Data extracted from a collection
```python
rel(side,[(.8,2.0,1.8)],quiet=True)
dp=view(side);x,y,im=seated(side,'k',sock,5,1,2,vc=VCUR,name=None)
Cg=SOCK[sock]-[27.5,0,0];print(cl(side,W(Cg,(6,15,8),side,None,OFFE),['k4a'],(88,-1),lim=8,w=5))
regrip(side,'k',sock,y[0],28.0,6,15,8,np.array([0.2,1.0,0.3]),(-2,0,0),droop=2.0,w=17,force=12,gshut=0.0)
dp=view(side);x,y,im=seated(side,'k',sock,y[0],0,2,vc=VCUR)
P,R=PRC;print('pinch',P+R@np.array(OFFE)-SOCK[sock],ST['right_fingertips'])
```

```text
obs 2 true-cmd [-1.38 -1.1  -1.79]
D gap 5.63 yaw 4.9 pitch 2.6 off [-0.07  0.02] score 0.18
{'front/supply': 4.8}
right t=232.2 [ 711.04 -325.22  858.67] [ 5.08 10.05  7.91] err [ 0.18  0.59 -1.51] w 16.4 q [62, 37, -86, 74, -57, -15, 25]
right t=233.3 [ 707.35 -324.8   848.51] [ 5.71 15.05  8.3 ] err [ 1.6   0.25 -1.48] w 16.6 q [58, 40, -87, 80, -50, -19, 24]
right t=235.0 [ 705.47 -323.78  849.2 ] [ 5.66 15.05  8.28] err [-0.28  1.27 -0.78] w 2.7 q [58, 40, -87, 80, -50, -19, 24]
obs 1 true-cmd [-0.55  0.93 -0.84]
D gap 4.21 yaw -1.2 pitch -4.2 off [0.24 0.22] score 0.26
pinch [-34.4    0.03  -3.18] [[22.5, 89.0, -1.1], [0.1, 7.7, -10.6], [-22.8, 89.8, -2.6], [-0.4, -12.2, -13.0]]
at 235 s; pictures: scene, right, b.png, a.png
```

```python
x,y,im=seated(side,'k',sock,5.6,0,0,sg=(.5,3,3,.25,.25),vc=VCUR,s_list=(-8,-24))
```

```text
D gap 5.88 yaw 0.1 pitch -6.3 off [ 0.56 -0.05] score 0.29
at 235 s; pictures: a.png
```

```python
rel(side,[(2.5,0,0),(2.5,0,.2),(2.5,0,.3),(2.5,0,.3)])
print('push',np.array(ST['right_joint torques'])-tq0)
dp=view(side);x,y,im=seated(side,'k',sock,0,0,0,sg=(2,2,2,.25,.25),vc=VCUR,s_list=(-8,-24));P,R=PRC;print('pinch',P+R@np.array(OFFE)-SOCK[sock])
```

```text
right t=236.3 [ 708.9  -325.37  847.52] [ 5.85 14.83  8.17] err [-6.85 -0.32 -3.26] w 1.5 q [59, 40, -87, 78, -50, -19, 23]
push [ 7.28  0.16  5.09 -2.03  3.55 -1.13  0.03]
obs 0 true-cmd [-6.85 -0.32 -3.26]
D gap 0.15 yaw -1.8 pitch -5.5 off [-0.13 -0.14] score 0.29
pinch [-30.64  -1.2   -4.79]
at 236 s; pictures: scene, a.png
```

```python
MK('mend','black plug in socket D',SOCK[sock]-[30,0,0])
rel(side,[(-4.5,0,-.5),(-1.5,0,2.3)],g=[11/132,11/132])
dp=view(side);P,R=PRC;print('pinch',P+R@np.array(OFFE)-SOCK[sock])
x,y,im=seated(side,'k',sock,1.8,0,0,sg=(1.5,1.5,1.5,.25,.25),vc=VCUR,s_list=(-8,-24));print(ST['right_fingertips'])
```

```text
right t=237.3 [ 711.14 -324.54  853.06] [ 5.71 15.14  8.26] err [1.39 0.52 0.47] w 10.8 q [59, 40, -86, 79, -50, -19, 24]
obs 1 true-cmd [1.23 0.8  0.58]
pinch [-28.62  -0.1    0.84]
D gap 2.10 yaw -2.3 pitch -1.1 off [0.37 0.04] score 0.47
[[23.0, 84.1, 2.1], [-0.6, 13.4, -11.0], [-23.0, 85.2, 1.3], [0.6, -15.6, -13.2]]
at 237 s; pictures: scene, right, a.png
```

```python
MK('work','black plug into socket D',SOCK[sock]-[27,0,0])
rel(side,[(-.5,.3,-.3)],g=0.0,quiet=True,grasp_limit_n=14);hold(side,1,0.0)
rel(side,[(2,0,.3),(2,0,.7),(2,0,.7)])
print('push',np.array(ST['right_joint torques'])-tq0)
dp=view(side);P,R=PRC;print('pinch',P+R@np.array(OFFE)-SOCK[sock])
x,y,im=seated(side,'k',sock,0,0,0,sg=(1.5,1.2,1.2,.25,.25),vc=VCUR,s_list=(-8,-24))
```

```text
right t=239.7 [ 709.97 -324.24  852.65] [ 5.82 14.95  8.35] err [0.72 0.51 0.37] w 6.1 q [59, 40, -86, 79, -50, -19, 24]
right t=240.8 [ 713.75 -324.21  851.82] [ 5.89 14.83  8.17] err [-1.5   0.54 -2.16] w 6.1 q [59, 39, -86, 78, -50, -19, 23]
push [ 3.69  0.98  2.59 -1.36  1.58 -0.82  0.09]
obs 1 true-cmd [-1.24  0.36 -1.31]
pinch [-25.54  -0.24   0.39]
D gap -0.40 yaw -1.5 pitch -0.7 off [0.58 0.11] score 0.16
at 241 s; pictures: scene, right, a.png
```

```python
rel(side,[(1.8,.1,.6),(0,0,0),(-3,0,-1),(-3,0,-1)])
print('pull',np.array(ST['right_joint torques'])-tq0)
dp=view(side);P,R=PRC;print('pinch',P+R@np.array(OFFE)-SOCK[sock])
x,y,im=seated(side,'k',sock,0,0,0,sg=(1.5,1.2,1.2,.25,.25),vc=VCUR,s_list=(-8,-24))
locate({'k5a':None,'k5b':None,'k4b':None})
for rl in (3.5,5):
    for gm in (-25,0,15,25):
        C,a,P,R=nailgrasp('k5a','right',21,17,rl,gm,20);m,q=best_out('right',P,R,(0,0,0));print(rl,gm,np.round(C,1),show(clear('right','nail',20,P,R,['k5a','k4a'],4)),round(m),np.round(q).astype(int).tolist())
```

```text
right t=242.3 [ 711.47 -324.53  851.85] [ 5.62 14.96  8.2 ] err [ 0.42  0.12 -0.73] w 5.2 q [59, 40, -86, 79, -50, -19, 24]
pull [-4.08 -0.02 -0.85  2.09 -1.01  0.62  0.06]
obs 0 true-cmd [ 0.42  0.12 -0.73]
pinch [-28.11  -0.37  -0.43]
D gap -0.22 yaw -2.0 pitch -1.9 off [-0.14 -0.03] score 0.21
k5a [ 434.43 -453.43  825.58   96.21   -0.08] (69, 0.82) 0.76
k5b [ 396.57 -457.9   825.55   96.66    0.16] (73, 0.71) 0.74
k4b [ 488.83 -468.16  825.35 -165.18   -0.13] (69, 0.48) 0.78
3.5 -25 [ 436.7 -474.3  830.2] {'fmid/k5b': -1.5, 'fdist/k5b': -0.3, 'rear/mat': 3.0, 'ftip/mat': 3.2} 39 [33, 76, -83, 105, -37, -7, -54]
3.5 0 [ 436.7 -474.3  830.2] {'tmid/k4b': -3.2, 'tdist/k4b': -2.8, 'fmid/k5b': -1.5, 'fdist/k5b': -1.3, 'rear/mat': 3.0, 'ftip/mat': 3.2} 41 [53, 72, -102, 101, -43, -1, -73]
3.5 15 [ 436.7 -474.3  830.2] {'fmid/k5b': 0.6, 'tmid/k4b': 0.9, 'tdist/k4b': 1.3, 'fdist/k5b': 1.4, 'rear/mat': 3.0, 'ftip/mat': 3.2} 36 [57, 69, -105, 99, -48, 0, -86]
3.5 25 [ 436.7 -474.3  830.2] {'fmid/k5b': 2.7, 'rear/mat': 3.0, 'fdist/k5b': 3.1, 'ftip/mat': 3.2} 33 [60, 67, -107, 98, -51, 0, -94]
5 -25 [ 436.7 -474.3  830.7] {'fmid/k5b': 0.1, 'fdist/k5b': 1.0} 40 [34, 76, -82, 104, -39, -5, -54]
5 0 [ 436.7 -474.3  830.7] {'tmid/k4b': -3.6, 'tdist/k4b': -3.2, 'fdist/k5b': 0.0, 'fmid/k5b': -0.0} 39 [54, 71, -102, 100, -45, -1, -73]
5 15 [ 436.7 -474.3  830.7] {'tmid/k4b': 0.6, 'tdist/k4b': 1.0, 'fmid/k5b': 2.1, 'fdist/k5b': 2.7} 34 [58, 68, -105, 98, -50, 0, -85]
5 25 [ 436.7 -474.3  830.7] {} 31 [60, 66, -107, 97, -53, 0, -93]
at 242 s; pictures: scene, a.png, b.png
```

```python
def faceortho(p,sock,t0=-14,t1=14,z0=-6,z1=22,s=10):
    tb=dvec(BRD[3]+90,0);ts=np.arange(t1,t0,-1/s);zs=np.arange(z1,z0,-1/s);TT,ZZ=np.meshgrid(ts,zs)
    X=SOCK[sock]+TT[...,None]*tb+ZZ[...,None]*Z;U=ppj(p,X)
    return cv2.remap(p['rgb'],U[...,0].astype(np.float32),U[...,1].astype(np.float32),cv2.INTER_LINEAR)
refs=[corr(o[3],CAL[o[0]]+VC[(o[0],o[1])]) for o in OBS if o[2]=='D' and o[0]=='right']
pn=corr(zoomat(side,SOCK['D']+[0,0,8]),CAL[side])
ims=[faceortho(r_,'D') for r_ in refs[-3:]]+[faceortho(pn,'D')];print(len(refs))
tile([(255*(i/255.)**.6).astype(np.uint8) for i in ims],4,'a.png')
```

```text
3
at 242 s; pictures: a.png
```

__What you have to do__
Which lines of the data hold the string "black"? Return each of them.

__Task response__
MK('mend','black plug in socket D',SOCK[sock]-[30,0,0])
MK('work','black plug into socket D',SOCK[sock]-[27,0,0])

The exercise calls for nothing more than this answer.